Ernest Cheston
- Birth name: Ernest Constantine Cheston
- Date of birth: 24 October 1848
- Place of birth: Hackney
- Date of death: 9 July 1918 (aged 69)
- Place of death: (registered in) Eastly
- School: Haileybury and Imperial Service College
- University: Merton College, Oxford

Rugby union career
- Position(s): Forward

Amateur team(s)
- Years: Team / Apps / (Points)
- Oxford University /  / ()
- Law Club /  / ()
- Richmond /  / ()

International career
- Years: Team / Apps / (Points)
- 1873–1876: England / 5 / (Tries:1)

= Ernest Cheston =

England international rugby union player

Ernest Cheston was a rugby union international who represented England from 1873 to 1876.

==Early life==
Ernest Cheston was born on 24 October 1848 in Hackney the sixth son of Chester Cheston of Clapton.
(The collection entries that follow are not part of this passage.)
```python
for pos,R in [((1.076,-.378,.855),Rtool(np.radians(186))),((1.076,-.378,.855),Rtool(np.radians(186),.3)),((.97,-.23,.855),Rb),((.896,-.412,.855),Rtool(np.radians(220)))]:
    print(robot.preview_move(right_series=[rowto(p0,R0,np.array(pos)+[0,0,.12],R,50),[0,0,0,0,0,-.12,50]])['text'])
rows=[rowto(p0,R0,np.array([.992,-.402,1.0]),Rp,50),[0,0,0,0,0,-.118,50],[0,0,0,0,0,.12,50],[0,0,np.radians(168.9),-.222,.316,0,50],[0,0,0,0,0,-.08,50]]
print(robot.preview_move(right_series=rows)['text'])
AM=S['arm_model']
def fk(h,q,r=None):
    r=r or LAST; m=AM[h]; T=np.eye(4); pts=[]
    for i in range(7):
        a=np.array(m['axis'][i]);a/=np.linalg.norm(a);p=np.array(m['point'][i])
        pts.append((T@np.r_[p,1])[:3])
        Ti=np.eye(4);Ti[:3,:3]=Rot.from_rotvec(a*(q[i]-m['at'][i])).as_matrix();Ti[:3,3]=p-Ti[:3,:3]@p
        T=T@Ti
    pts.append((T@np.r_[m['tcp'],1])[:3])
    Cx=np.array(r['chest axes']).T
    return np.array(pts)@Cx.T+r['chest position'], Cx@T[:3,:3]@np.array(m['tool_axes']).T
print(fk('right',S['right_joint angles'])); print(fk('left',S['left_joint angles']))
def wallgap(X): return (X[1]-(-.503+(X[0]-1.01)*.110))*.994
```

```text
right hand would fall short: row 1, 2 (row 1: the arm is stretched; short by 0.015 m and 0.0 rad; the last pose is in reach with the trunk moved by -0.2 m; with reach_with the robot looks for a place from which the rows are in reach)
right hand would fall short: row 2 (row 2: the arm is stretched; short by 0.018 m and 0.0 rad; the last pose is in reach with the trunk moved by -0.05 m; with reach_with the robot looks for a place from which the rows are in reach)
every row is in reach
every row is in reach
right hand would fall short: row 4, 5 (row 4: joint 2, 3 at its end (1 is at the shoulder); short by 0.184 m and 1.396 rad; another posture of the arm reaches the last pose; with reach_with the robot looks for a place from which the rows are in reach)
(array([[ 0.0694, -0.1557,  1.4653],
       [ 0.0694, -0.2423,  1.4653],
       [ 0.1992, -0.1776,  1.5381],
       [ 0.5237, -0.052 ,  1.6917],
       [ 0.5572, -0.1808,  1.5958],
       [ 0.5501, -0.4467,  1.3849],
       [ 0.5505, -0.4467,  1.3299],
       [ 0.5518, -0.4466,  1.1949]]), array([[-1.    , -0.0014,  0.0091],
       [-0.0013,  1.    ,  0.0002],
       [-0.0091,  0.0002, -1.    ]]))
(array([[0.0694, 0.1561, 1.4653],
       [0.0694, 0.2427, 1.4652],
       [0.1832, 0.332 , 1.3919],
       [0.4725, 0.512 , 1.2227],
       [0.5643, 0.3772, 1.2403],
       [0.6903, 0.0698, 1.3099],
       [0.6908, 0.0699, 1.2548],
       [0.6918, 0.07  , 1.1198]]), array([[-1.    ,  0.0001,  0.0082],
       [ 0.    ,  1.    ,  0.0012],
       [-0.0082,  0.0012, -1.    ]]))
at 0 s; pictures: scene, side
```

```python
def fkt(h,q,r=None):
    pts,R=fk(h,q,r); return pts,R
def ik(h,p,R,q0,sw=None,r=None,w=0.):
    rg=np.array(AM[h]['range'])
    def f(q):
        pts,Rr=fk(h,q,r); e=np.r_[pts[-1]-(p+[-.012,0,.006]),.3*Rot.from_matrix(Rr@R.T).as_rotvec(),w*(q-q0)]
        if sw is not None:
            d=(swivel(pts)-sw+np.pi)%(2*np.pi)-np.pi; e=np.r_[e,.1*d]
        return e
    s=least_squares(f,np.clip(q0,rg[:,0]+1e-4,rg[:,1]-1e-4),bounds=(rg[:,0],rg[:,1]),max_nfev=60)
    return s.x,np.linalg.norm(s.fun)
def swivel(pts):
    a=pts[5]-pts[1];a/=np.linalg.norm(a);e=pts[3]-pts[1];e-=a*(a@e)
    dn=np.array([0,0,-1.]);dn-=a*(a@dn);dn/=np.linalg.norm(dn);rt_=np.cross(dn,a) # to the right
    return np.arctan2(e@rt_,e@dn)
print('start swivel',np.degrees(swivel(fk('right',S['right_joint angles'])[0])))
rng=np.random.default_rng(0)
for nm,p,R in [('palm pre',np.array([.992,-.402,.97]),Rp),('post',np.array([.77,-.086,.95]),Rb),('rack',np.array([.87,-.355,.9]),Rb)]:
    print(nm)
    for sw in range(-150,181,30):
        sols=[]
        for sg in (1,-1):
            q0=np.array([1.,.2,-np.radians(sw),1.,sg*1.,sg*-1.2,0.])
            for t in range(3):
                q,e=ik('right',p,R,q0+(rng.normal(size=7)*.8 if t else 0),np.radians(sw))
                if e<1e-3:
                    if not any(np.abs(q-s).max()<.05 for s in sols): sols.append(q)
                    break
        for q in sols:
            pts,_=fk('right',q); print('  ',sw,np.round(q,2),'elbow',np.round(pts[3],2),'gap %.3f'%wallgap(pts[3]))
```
He attended Haileybury and Imperial Service College where he was the captain of the school rugby XX. He went on to study at Merton College, Oxford, from 1 February 1868 to 1872 where he was captain of the Boat Club.

==Rugby union career==
Cheston made his international debut on 3 March 1873 at Hamilton Crescent, Glasgow in the Scotland vs England match. Of the five matches he played for his national side he was on the winning side on three occasions. He played his final match for England on 6 March 1876 at The Oval in the England vs Scotland match.

==Career==
Cheston became a solicitor operating from Great Winchester Street.